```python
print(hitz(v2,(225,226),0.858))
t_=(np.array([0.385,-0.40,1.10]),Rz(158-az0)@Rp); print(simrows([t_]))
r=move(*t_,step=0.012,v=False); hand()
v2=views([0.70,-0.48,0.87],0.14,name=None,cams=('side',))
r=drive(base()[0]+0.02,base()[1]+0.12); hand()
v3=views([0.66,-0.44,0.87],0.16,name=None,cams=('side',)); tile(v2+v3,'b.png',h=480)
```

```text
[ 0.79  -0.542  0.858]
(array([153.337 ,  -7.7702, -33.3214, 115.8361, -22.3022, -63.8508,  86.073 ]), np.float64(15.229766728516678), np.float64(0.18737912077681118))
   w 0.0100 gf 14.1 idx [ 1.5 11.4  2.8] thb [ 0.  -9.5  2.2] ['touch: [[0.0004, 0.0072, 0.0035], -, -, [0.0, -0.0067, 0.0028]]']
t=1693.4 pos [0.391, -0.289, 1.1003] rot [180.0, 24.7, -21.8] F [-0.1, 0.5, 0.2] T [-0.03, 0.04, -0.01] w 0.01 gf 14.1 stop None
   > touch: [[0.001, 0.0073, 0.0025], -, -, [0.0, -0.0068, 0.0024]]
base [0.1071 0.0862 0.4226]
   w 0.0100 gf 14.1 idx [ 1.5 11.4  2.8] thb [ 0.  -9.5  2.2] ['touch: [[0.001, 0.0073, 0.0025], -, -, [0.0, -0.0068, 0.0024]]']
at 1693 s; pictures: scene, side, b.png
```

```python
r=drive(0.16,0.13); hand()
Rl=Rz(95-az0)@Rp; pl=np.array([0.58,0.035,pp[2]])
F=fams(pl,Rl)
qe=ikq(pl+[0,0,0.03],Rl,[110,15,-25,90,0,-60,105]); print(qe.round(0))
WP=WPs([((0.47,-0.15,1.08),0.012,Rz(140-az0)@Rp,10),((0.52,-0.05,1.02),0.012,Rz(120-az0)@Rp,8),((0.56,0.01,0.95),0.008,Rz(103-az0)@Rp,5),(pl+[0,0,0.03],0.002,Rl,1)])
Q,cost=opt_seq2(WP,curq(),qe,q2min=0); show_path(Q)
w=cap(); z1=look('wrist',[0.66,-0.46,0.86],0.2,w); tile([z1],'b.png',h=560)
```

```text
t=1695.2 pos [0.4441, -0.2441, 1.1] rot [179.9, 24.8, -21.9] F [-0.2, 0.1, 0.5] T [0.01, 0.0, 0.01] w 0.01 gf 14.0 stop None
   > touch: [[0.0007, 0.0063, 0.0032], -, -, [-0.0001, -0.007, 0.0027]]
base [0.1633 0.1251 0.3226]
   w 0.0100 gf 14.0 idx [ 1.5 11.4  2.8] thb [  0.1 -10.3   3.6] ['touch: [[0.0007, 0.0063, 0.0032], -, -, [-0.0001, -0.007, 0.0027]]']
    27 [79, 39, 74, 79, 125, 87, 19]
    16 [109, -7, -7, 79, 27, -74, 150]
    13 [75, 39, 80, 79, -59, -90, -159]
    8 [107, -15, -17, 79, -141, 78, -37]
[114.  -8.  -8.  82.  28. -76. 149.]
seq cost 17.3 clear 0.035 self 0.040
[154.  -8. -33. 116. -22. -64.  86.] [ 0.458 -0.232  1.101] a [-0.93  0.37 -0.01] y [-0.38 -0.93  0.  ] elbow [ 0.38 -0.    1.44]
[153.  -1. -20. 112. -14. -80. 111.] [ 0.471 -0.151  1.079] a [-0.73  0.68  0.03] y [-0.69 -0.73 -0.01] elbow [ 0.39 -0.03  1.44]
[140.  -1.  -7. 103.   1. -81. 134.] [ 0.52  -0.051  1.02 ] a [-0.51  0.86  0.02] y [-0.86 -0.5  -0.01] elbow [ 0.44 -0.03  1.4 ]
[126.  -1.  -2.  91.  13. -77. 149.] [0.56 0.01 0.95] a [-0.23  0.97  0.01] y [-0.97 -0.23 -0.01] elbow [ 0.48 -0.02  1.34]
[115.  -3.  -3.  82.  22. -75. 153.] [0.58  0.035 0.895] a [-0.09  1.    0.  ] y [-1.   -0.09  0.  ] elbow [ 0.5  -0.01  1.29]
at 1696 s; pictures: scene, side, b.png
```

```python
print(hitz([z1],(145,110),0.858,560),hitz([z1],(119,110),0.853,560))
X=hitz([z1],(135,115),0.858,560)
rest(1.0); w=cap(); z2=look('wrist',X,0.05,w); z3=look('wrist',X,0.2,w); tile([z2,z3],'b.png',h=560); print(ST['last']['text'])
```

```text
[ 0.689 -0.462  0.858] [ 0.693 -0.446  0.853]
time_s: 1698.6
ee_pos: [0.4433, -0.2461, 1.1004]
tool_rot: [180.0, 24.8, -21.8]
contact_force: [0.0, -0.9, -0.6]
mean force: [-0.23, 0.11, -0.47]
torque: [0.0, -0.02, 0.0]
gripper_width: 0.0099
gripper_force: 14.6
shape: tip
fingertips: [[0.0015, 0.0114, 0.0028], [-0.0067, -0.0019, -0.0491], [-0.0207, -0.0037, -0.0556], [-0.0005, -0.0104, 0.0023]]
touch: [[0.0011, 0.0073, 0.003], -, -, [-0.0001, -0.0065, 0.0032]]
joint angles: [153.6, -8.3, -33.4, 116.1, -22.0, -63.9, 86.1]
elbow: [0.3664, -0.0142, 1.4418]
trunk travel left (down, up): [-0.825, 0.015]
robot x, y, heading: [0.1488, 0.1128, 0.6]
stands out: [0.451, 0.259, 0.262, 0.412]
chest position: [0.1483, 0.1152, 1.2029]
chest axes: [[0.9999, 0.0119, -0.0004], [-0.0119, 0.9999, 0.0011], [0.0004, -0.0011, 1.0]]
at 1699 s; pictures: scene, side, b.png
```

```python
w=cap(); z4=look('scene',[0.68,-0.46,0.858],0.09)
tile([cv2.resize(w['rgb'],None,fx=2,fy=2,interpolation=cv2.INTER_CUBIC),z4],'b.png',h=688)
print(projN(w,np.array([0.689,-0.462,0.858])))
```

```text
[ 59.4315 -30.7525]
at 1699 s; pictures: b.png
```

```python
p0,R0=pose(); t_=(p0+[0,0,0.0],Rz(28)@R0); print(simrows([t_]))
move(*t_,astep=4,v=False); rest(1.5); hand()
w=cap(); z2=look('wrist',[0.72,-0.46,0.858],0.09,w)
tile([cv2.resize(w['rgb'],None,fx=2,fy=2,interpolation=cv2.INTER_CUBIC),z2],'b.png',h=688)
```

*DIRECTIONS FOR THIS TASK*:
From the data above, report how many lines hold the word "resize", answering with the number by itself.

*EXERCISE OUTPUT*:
2